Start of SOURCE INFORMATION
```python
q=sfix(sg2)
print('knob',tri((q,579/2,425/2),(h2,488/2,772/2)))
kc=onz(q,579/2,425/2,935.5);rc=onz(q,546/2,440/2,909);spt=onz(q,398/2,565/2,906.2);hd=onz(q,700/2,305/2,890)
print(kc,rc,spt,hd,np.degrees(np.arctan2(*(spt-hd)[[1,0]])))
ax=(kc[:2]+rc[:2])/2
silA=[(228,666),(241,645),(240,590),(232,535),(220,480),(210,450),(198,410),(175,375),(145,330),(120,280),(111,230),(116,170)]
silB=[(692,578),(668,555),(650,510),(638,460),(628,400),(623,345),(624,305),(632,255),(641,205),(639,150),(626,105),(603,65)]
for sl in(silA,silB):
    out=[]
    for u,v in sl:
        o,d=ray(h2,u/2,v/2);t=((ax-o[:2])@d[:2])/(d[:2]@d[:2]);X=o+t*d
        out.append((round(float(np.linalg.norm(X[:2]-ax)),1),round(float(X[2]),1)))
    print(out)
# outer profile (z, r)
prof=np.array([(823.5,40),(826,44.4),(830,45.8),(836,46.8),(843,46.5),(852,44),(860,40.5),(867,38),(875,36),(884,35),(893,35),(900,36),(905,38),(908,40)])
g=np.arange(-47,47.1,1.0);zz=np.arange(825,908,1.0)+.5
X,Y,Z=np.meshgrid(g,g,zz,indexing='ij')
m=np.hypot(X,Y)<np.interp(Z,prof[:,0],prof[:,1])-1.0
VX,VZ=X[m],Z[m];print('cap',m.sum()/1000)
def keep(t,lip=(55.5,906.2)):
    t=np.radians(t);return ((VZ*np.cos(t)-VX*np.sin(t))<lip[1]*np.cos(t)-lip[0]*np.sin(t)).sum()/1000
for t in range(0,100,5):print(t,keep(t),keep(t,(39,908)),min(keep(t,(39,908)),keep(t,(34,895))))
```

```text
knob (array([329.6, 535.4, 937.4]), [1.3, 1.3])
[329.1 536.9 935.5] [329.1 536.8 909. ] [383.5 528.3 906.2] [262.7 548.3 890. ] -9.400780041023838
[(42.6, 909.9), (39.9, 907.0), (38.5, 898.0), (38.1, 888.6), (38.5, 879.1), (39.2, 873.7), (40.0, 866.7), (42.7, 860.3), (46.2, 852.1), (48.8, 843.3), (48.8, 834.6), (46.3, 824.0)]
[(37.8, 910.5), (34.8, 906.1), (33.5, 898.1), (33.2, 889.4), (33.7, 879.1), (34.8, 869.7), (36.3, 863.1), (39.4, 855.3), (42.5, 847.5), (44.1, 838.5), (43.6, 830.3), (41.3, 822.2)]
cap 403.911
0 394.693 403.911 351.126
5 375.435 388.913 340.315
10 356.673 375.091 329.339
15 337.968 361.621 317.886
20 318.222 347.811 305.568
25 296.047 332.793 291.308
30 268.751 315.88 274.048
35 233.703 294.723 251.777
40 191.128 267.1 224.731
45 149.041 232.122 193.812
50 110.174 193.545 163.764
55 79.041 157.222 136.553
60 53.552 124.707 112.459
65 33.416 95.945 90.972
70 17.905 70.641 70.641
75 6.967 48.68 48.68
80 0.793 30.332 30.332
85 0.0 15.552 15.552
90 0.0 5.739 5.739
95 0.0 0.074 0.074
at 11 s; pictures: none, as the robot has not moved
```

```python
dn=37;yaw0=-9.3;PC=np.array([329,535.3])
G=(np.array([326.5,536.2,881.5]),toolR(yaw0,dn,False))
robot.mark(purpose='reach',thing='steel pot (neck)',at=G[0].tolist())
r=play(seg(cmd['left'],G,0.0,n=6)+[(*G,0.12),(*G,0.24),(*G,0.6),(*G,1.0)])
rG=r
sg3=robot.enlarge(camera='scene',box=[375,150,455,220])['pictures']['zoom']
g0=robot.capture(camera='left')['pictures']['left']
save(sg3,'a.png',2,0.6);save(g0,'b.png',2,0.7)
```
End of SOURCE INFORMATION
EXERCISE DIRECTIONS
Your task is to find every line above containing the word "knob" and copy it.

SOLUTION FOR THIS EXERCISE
print('knob',tri((q,579/2,425/2),(h2,488/2,772/2)))
knob (array([329.6, 535.4, 937.4]), [1.3, 1.3])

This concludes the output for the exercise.